Portfolio manager Alberto Gallo, who runs the Algebris Macro Credit Fund, said that while the market outlook is “bumpy”, there are “very good returns” available in credit markets for patient investors.

Gallo’s strategy – which trades bank debt, sovereigns, and investment grade and high yield corporate debt, has so far advanced 2.68 per cent month-to-date.

Having initially remained cautious throughout January and February, putting more than half of the portfolio in cash, Gallo did not expect the market reaction to the Covid-19 outbreak to be as deep as the 2008 slide.

But speaking on Algebris Investments’ podcast update, he noted how the sharp unwind of heavily levered funds – especially in the hedge fund space – has compounded the sell-off to create value across good quality assets.
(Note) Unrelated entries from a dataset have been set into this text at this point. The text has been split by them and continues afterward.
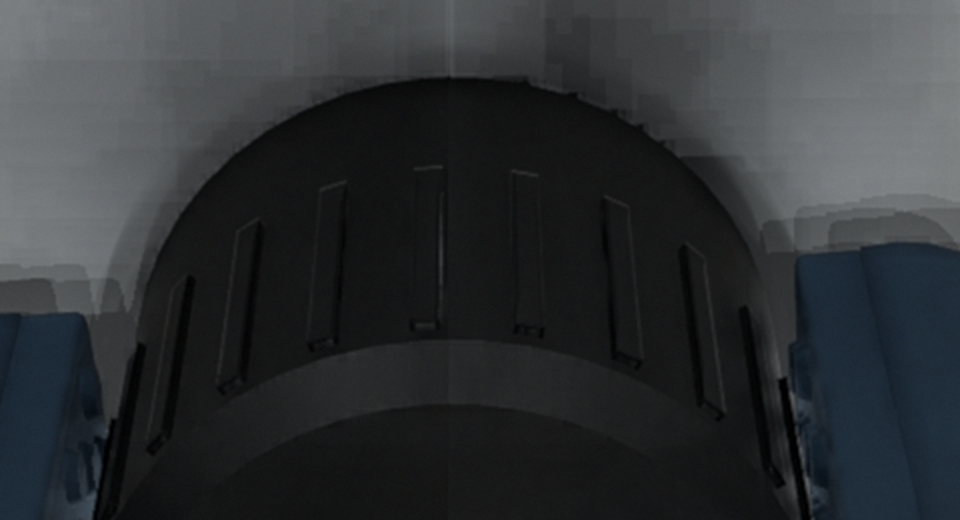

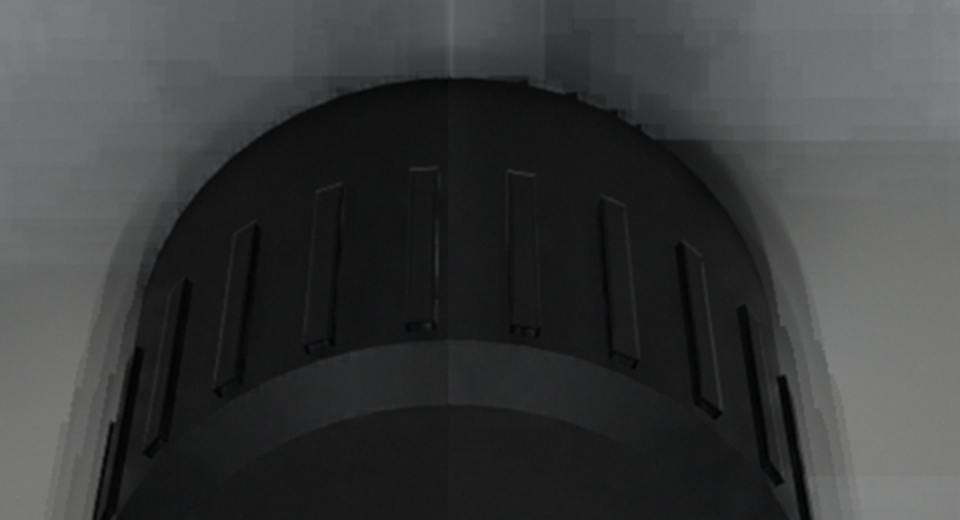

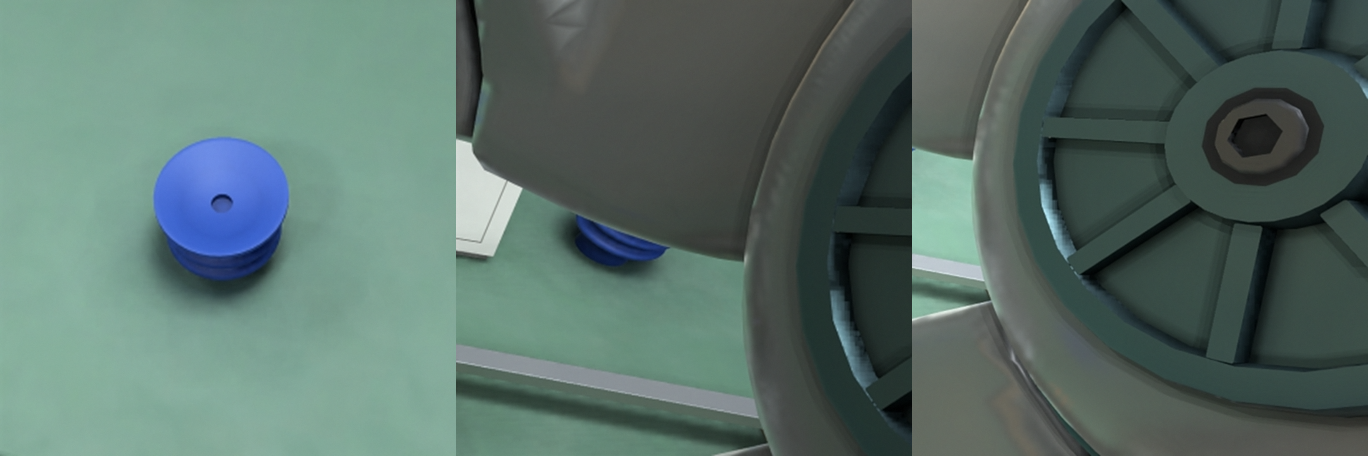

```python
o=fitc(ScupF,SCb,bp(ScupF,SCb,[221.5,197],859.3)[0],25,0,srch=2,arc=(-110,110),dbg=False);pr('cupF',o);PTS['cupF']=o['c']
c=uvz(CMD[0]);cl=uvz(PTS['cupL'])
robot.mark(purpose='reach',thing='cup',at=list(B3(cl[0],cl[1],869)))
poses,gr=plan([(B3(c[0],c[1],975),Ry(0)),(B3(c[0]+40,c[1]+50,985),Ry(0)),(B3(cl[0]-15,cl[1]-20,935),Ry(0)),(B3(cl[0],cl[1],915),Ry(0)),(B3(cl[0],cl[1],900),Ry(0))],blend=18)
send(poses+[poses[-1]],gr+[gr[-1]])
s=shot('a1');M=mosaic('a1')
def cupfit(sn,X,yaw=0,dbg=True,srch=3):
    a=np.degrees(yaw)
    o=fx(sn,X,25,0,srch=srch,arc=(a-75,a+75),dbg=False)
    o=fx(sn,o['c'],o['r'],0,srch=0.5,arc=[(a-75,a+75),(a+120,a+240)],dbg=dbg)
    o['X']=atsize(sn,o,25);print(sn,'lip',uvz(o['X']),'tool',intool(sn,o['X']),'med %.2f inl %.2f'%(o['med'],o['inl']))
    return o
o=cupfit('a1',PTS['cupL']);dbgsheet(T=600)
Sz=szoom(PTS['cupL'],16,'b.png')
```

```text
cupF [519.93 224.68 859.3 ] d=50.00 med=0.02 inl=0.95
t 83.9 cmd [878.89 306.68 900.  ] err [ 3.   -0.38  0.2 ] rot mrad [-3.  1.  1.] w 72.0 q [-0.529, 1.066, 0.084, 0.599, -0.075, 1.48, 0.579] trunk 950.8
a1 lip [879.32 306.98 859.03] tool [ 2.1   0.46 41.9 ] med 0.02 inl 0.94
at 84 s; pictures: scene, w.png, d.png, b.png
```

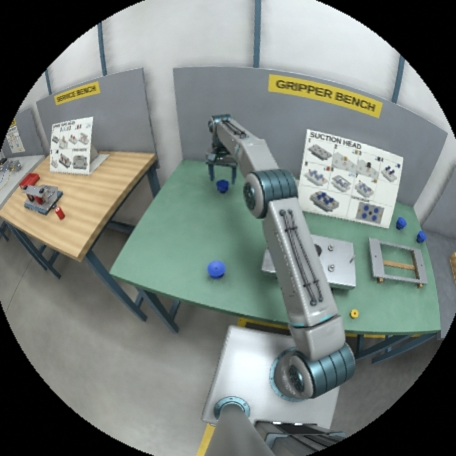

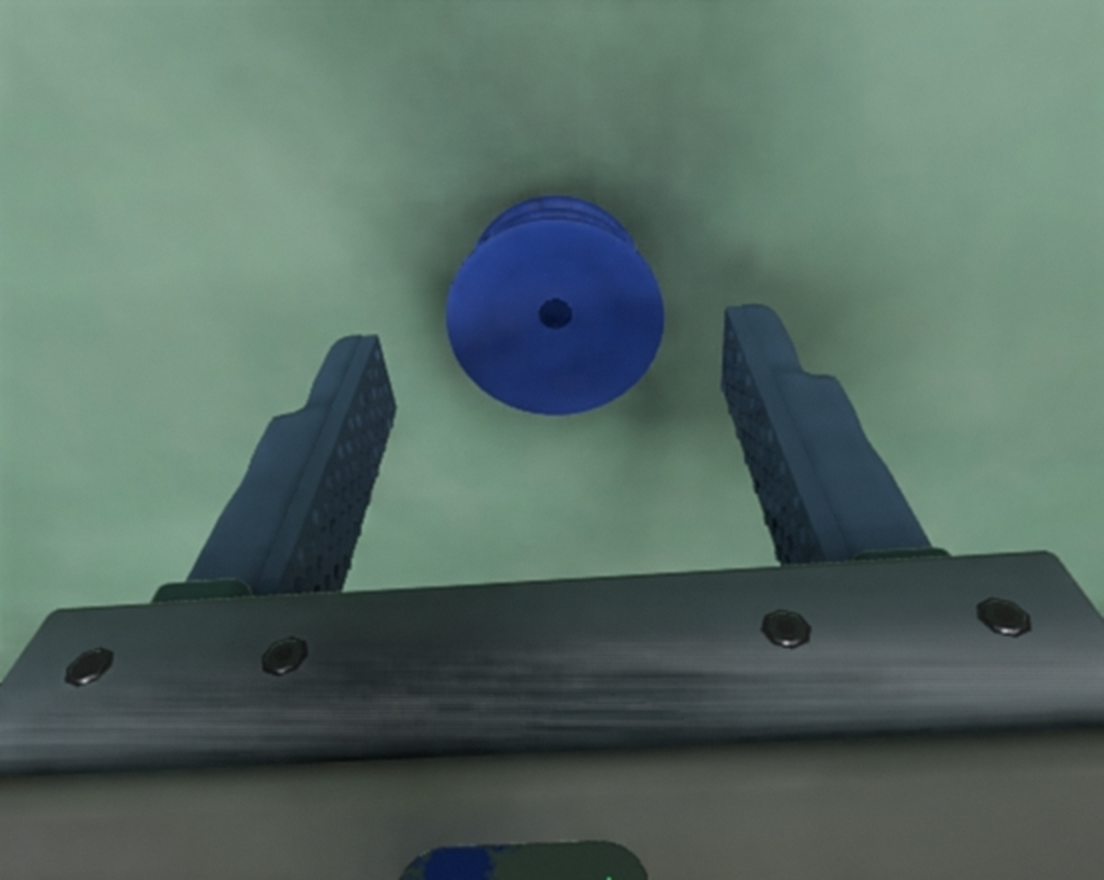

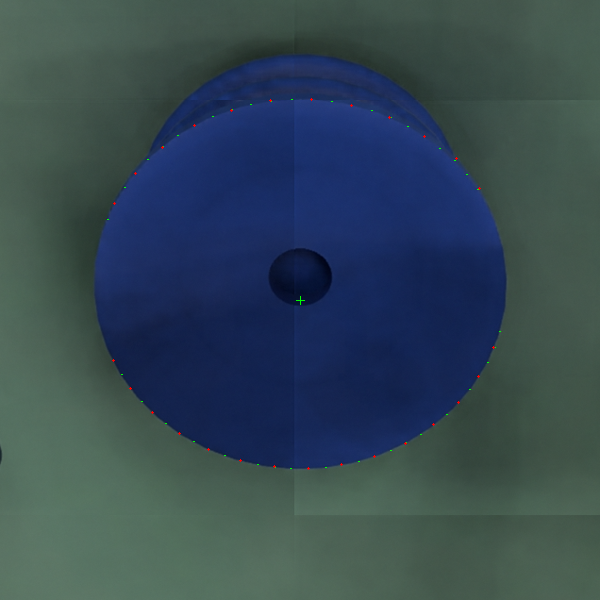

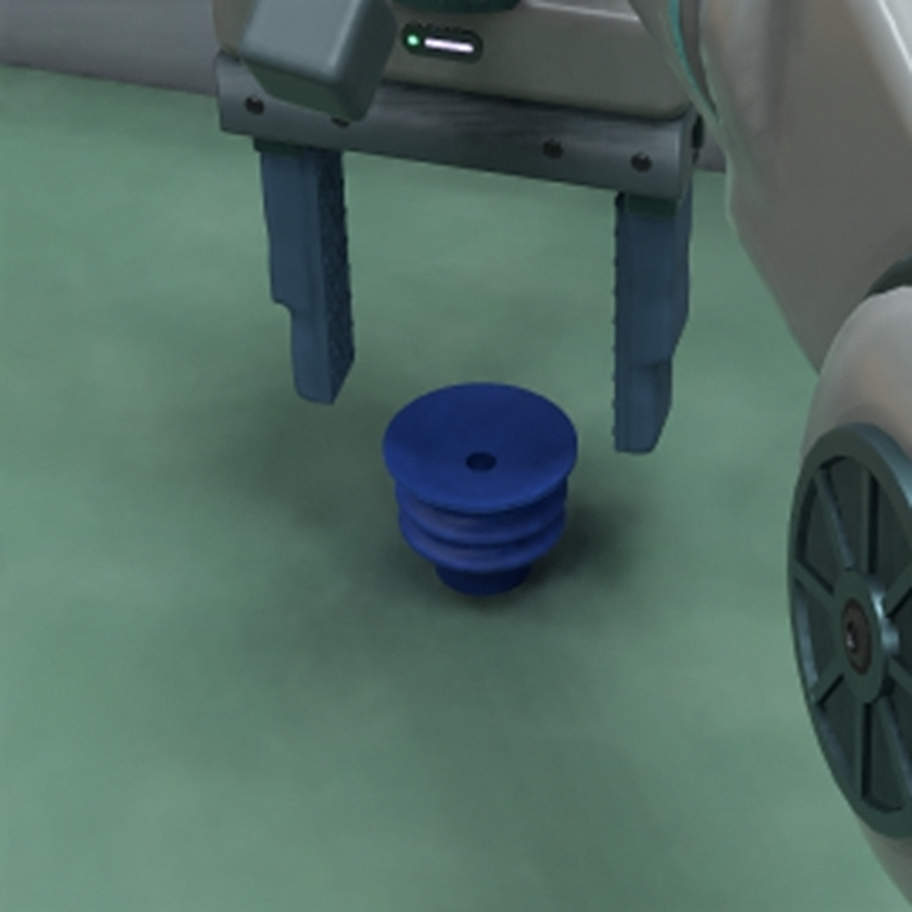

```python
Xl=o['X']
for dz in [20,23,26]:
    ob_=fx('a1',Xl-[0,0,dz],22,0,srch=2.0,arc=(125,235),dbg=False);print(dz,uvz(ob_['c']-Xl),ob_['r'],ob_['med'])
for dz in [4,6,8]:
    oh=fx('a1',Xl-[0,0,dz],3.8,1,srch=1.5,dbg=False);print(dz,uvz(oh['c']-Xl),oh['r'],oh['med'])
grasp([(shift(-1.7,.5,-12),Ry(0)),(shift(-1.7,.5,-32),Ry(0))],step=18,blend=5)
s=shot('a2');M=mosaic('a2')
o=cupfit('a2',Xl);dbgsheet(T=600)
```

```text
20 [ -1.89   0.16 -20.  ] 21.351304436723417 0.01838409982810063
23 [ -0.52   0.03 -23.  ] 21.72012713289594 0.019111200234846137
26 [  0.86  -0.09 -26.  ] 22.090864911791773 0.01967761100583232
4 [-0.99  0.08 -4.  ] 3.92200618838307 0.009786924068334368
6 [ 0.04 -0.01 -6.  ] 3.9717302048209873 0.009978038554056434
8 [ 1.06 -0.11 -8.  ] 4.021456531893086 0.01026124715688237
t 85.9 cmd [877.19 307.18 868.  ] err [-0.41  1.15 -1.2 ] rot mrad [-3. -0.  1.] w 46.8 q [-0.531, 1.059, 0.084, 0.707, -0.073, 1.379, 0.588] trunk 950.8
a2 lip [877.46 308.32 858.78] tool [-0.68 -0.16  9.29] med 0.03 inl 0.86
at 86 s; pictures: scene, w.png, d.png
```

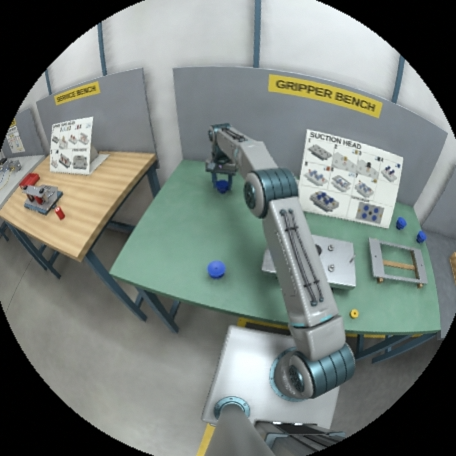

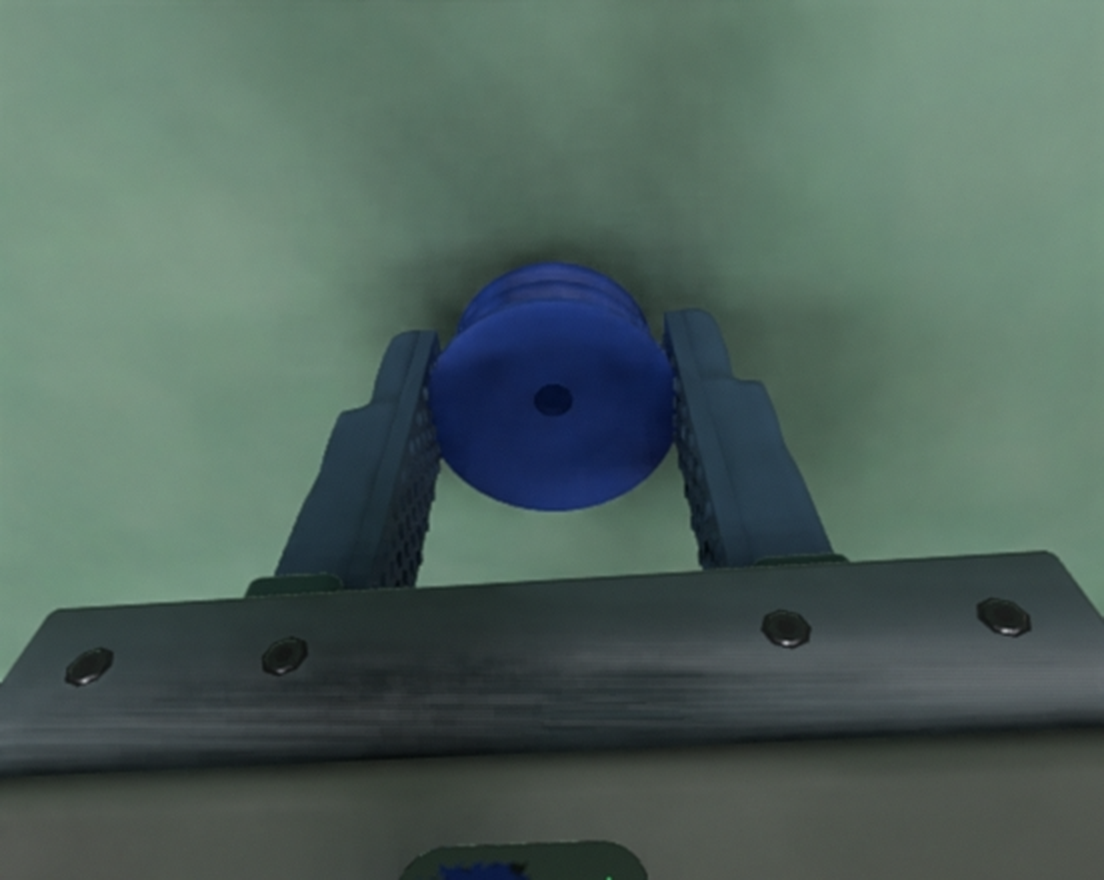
“We took advantage of that and we invested the fund up to 70-75 per cent, adding in assets which are solid companies that are strategic and can resist even in a prolonged shutdown,” he explained,  citing telecom companies such as Vodafone and Telefonica, larger systemic banks including Société Générale, Barlcays and ING, and Citigroup in the US, and US industrials such as General Electric.

“We have improved the quality of our portfolio,” he said of recent positioning. While the fund continues to eschew emerging markets (“we see more weaknesses there”), credits are cheap in cyclical industries which will receive continued government support.

“We think this is a good time to enter credit. We also think it is a good time to go into an active strategy which is able to rotate the book to be flexible and to profit from occasional companies or sovereigns who are unable to survive. In our case we have been closing some shorts in March in companies that were hurt a lot,” Gallo said.

“We see a good number of opportunities around the world in strategic firms and banks which will get sovereign support,” he said.

More broadly, Gallo believes central banks have “dropped all of their taboos” with the extensive fiscal stimulus and monetary support packages – but expressed caution over increasing debt-to-GDP ratios and higher inflation further down the line.

“In 2008, the policy response was aimed at Wall Street. It was a financial crisis and central banks bought a lot of assets. We ended up in a decade where asset prices went up but wages remained more or less the same,” he observed.

In contrast, the current downturn – “something that is deeper and shorter in duration – potentially three to six months” – is a real economy crisis, he said.

“We have a very strong response aimed at the real economy, individuals and small businesses, which should reduce the permanent loss of output in the economic fallout from the crisis,” he noted.

Algebris Investments was launched in 2006 by founder and CEO Davide Serra, an Italian-born former UBS and Morgan Stanley analyst, and focuses on a range of credit, equity and non-performing loan markets.